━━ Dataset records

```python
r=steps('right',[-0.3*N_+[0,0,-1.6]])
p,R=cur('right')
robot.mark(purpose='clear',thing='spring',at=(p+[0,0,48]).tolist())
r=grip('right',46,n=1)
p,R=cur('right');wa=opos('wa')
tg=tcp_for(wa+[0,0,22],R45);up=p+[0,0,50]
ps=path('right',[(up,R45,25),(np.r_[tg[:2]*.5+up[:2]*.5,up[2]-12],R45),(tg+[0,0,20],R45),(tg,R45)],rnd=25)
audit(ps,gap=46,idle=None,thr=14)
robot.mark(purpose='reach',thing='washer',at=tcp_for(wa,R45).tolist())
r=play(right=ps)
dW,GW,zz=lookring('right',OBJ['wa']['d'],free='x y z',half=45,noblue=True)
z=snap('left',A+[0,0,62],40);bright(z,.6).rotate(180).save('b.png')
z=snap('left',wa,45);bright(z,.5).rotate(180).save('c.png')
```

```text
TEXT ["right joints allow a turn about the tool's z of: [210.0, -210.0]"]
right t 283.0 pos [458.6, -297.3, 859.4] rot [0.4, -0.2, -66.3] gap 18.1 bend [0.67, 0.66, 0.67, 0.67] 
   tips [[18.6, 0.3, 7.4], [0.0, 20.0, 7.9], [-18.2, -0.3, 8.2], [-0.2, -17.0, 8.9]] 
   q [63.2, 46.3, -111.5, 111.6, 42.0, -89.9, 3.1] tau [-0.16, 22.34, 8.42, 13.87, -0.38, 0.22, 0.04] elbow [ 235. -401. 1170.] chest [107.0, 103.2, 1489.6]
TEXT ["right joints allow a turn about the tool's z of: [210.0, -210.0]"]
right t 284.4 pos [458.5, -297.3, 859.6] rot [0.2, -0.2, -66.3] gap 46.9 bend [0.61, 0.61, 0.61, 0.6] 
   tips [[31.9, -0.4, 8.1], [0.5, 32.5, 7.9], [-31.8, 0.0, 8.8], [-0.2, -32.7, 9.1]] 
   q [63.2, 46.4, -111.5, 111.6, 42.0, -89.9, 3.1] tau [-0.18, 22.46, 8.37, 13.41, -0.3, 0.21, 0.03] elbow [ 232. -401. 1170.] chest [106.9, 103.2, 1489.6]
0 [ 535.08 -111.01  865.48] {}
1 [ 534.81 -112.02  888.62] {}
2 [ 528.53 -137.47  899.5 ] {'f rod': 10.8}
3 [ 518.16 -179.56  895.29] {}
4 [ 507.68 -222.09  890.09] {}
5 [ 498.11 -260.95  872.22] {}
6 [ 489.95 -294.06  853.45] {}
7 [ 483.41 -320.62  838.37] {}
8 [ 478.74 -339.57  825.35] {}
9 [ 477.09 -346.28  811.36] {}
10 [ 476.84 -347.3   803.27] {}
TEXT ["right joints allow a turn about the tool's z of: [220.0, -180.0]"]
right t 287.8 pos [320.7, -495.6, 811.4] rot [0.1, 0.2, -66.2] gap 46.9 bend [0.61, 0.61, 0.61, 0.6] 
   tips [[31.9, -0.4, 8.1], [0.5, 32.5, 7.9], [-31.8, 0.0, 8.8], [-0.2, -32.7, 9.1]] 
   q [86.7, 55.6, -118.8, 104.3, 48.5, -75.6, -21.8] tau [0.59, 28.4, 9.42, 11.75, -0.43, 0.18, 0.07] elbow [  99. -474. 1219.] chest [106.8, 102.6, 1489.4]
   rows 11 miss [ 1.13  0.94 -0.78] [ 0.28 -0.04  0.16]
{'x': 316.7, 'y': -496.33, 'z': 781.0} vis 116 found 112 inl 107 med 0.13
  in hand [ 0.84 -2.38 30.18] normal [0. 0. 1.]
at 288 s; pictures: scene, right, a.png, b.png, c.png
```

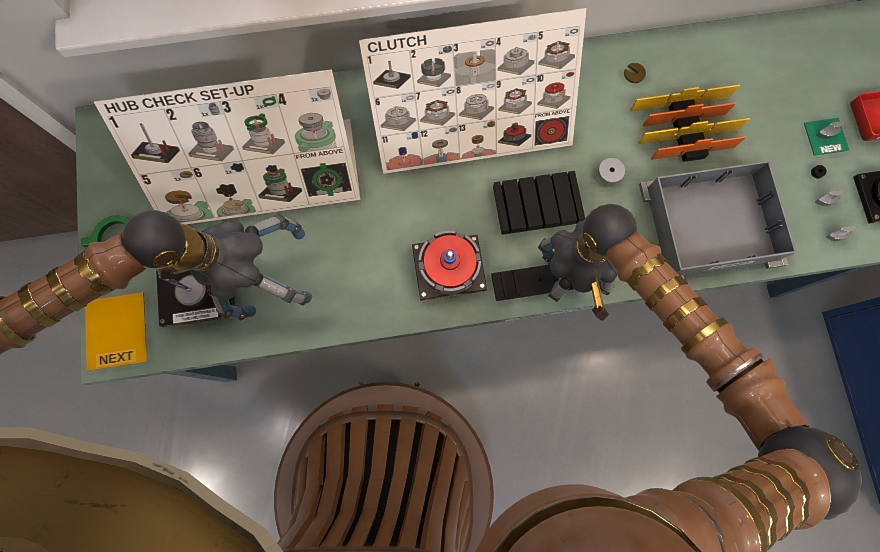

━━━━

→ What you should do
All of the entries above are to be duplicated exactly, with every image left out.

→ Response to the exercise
```python
r=steps('right',[-0.3*N_+[0,0,-1.6]])
p,R=cur('right')
robot.mark(purpose='clear',thing='spring',at=(p+[0,0,48]).tolist())
r=grip('right',46,n=1)
p,R=cur('right');wa=opos('wa')
tg=tcp_for(wa+[0,0,22],R45);up=p+[0,0,50]
ps=path('right',[(up,R45,25),(np.r_[tg[:2]*.5+up[:2]*.5,up[2]-12],R45),(tg+[0,0,20],R45),(tg,R45)],rnd=25)
audit(ps,gap=46,idle=None,thr=14)
robot.mark(purpose='reach',thing='washer',at=tcp_for(wa,R45).tolist())
r=play(right=ps)
dW,GW,zz=lookring('right',OBJ['wa']['d'],free='x y z',half=45,noblue=True)
z=snap('left',A+[0,0,62],40);bright(z,.6).rotate(180).save('b.png')
z=snap('left',wa,45);bright(z,.5).rotate(180).save('c.png')
```

```text
TEXT ["right joints allow a turn about the tool's z of: [210.0, -210.0]"]
right t 283.0 pos [458.6, -297.3, 859.4] rot [0.4, -0.2, -66.3] gap 18.1 bend [0.67, 0.66, 0.67, 0.67] 
   tips [[18.6, 0.3, 7.4], [0.0, 20.0, 7.9], [-18.2, -0.3, 8.2], [-0.2, -17.0, 8.9]] 
   q [63.2, 46.3, -111.5, 111.6, 42.0, -89.9, 3.1] tau [-0.16, 22.34, 8.42, 13.87, -0.38, 0.22, 0.04] elbow [ 235. -401. 1170.] chest [107.0, 103.2, 1489.6]
TEXT ["right joints allow a turn about the tool's z of: [210.0, -210.0]"]
right t 284.4 pos [458.5, -297.3, 859.6] rot [0.2, -0.2, -66.3] gap 46.9 bend [0.61, 0.61, 0.61, 0.6] 
   tips [[31.9, -0.4, 8.1], [0.5, 32.5, 7.9], [-31.8, 0.0, 8.8], [-0.2, -32.7, 9.1]] 
   q [63.2, 46.4, -111.5, 111.6, 42.0, -89.9, 3.1] tau [-0.18, 22.46, 8.37, 13.41, -0.3, 0.21, 0.03] elbow [ 232. -401. 1170.] chest [106.9, 103.2, 1489.6]
0 [ 535.08 -111.01  865.48] {}
1 [ 534.81 -112.02  888.62] {}
2 [ 528.53 -137.47  899.5 ] {'f rod': 10.8}
3 [ 518.16 -179.56  895.29] {}
4 [ 507.68 -222.09  890.09] {}
5 [ 498.11 -260.95  872.22] {}
6 [ 489.95 -294.06  853.45] {}
7 [ 483.41 -320.62  838.37] {}
8 [ 478.74 -339.57  825.35] {}
9 [ 477.09 -346.28  811.36] {}
10 [ 476.84 -347.3   803.27] {}
TEXT ["right joints allow a turn about the tool's z of: [220.0, -180.0]"]
right t 287.8 pos [320.7, -495.6, 811.4] rot [0.1, 0.2, -66.2] gap 46.9 bend [0.61, 0.61, 0.61, 0.6] 
   tips [[31.9, -0.4, 8.1], [0.5, 32.5, 7.9], [-31.8, 0.0, 8.8], [-0.2, -32.7, 9.1]] 
   q [86.7, 55.6, -118.8, 104.3, 48.5, -75.6, -21.8] tau [0.59, 28.4, 9.42, 11.75, -0.43, 0.18, 0.07] elbow [  99. -474. 1219.] chest [106.8, 102.6, 1489.4]
   rows 11 miss [ 1.13  0.94 -0.78] [ 0.28 -0.04  0.16]
{'x': 316.7, 'y': -496.33, 'z': 781.0} vis 116 found 112 inl 107 med 0.13
  in hand [ 0.84 -2.38 30.18] normal [0. 0. 1.]
at 288 s; pictures: scene, right, a.png, b.png, c.png
```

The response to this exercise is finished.